Tithe lands let to villages, and worked under the open-field system.
It has been already mentioned that by far the greater part of the cultivated land is not private, but Government property, either miri or wakûf, and that the cultivator is merely the holder. Each district has certain tracts of such lands, and after the rains they are let to the different inhabitants in separate plots. The division is decided by lottery. Herr Schick has given an account of the manner in which this lottery takes place. All those who are desirous of land assemble in the sāha (an open place generally in front of the inns). The Imam, or khatib, who is writer, accountant, and general archivist to the whole village, presides over this meeting. The would-be cultivators notify how many ploughs they can muster. If a man has only a half-share in one, he joins another man with a like share. Then the whole number is divided into classes. Supposing the total number of ploughs to be forty, these would be divided into four classes of ten, and each class would choose a Sheikh to represent them. The land of course varies in quality, and this division into classes makes the distribution simpler. Say there are four classes, the land is divided into four equal portions, so that each class may have good as well as bad. When the Sheikhs have agreed that the division is fair, the lots are drawn. Each of the Sheikhs puts some little thing into the khatib's bag. Then the khatib calls out the name of one of the divisions, and some passing child is [p315] made to draw out one of the things from the bag, and to whichever Sheikh it belongs, to this class belongs the division named by the khatib. This decided, the Sheikhs have to determine the individual distribution of the land. In the case of ten ploughs to a class, they do not each receive a tenth piece of the whole, but, in order to make it as fair as possible, the land is divided into strips, so that each portion consists of a collection of strips in different parts of the village lands. The boundaries are marked by furrows or stones, and to move a neighbour's landmark is still accounted an 'accursed deed,' as in the days of ancient Israel (Deut. xix. 4). . . .
The measure by which the Fellahin divide their land is the feddân. It is decided by the amount which a man with a yoke of oxen can plough per day, and is therefore a most uncertain measure.

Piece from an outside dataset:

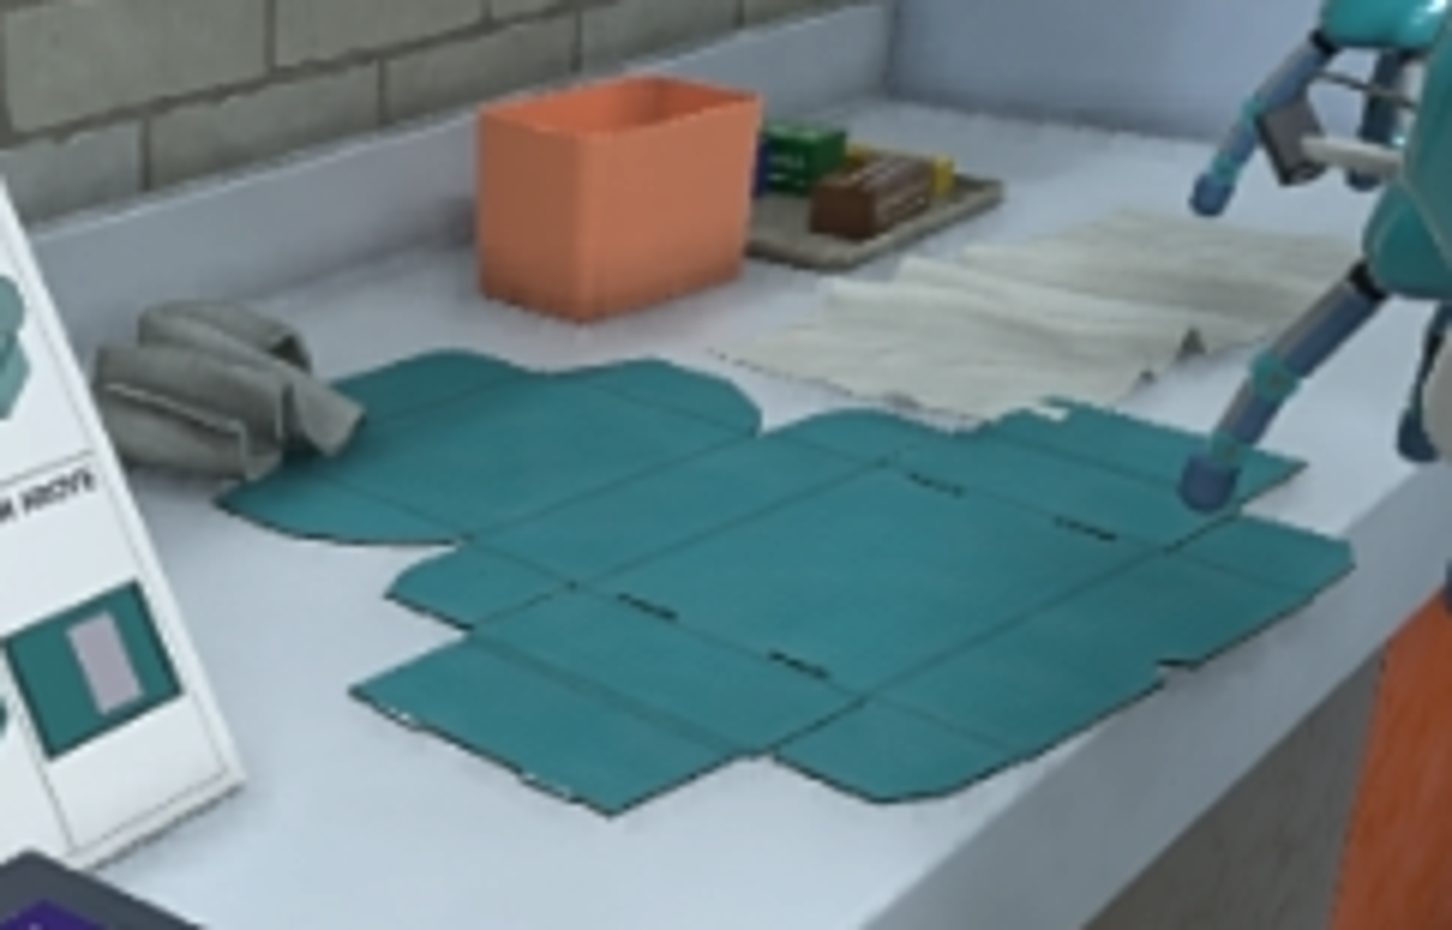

Was it so on the Roman tithe lands?
This description of the mode in which public land in Palestine is often let to individual tenants or to whole villages at a rent of a tenth of the produce, and further, the picture it gives of the cultivation of the land let to a village by those villagers who supply oxen for the ploughing on an open-field system so like that of Western Europe, at least may suggest the possibility of a somewhat similar system having been adopted in the management of the tithe lands of the 'Agri Decumates.'
The allusion to the division of the fields into strips, and to the unit of land measurement being the day's work of a pair of oxen, and, we may add, the use of the same unit of measurement throughout the Turkish Empire,[471] may at least prepare us to find [p316] indications of a somewhat similar system of cultivation on the tithe lands on the Danube and the Rhine when we come to examine their conditions under the early Alamannic and Bavarian laws.

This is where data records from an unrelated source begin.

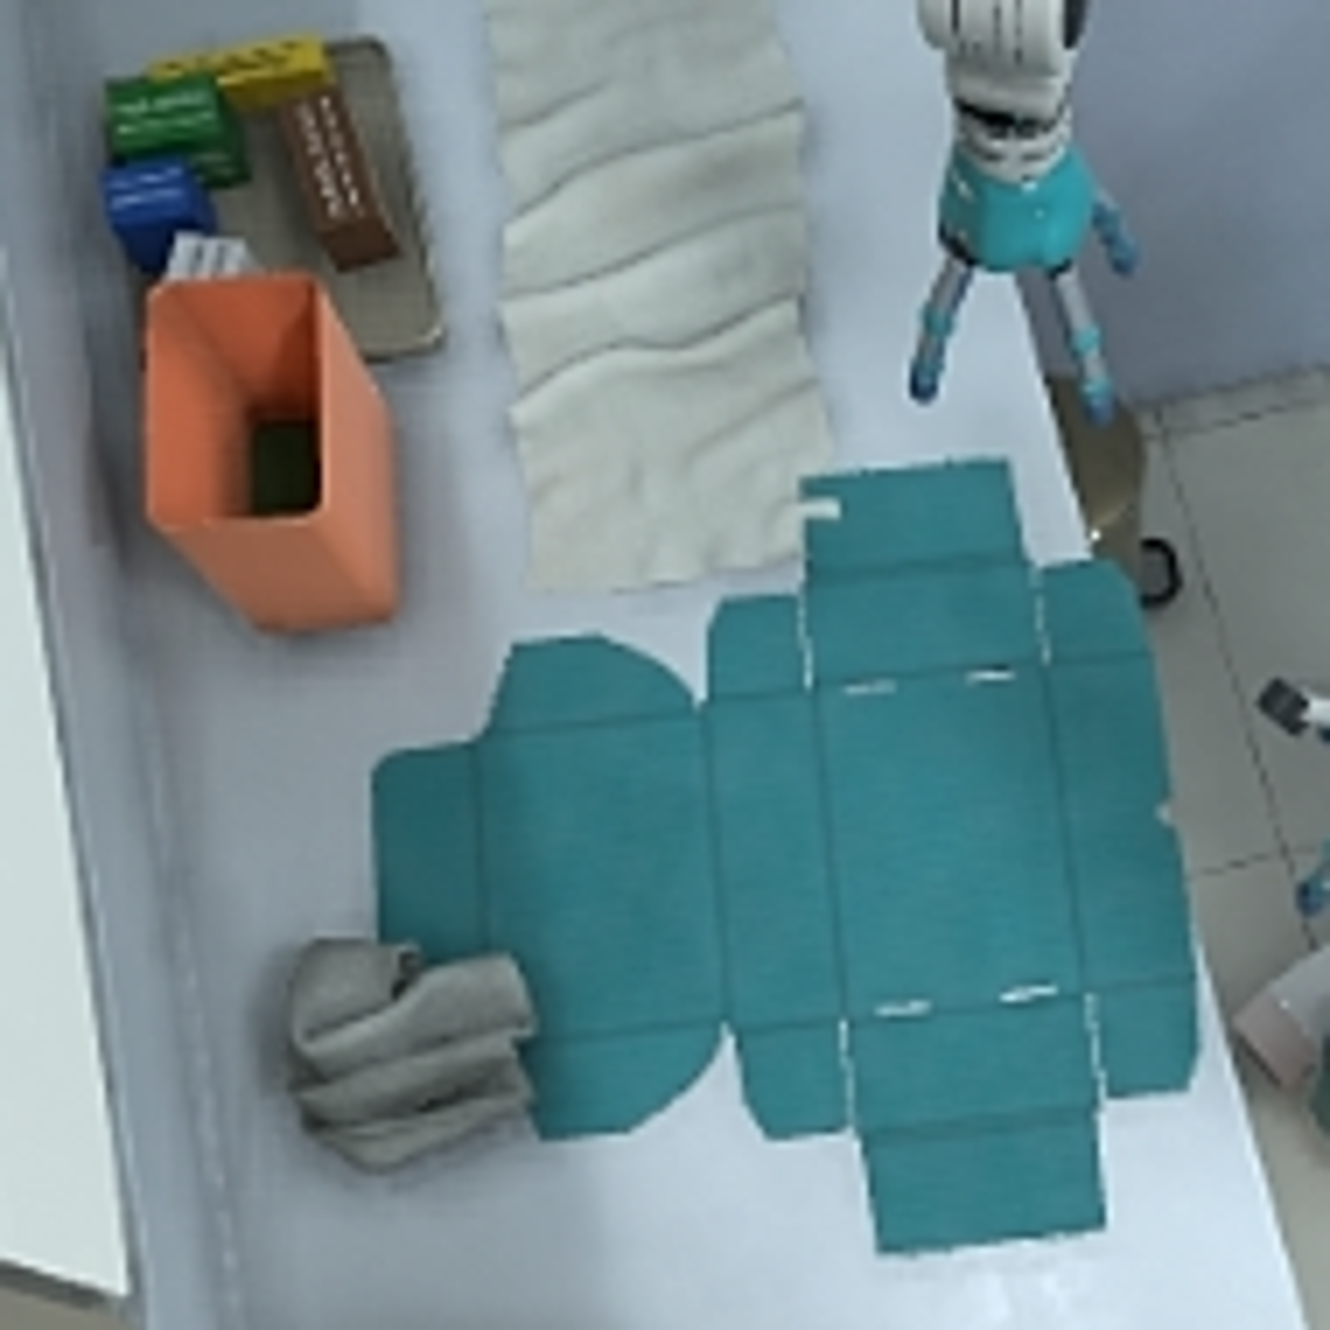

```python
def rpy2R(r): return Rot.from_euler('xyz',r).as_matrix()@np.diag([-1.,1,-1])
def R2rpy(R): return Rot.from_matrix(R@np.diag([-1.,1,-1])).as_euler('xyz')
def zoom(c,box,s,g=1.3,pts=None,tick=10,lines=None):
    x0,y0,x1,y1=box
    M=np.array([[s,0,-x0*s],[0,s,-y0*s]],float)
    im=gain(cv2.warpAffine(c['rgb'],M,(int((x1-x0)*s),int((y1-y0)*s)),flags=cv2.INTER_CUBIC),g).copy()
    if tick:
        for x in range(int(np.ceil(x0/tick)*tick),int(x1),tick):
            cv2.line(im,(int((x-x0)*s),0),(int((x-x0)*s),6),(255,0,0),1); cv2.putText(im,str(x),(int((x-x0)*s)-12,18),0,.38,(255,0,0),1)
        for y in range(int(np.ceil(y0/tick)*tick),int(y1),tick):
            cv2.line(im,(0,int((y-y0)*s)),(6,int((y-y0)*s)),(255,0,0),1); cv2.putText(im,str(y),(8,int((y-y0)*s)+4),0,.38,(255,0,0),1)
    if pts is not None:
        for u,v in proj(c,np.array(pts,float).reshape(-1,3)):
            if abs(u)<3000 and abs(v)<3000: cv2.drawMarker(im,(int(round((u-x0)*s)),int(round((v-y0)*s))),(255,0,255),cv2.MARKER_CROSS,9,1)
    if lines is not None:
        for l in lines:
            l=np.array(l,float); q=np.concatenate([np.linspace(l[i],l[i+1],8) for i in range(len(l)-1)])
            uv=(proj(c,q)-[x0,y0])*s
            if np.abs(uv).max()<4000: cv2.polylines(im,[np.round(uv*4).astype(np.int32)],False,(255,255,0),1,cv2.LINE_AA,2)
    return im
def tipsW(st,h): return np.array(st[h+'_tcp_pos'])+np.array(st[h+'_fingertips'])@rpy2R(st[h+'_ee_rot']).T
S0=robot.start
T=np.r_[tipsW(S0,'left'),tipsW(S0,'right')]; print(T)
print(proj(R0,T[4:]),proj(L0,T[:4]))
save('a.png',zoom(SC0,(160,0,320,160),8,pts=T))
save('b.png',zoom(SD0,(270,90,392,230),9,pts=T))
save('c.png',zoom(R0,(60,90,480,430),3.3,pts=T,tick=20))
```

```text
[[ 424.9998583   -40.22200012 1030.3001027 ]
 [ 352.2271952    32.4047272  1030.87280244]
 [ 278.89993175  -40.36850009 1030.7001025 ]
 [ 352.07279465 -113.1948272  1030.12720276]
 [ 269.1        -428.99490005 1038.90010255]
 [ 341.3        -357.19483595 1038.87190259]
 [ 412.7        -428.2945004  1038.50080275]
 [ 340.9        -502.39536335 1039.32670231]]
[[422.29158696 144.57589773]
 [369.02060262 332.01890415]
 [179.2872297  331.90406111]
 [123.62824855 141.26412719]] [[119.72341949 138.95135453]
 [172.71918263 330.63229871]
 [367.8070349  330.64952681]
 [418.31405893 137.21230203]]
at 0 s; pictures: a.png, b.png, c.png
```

And, lastly, this Eastern illustration of the modern management of 'tithe lands' may help us to give due weight to the suggestion of Sir H. S. Maine[472] that not only on the 'ager publicus,' but even on the Roman provincial villa itself, in the organisation of the mostly barbarian and servile tenants, and of the husbandry, many features may well have been borrowed from ordinary and wide-spread customs of barbarian communities, thus partially explaining what must again and again strike us in this investigation, viz., the ease with which Roman and barbarian elements combined during the later Roman rule of the provinces and afterwards in producing a complex and joint result—the typical manorial estate.
X. THE TRANSITION FROM THE ROMAN TO THE LATER MANORIAL SYSTEM.
Laws of the Alamanni, A.D. 622.
The Alamannic conquest of the province of Germania Prima, including what is now Elsass and the western part of the 'Agri Decumates,' may be described as almost a passive one. The population had long been partly German, and Roman provincial usages can hardly have been altogether supplanted in the fifth century. It was not till the Alamanni were themselves [p317] conquered by the Franks (who had in the meantime become nominally Christian) that their laws were codified. When this took place in the year 622 it was with special reference to the interests of the Church that the laws were framed, just as in the case of the first codification of Anglo-Saxon laws on King Ethelbert becoming a Christian.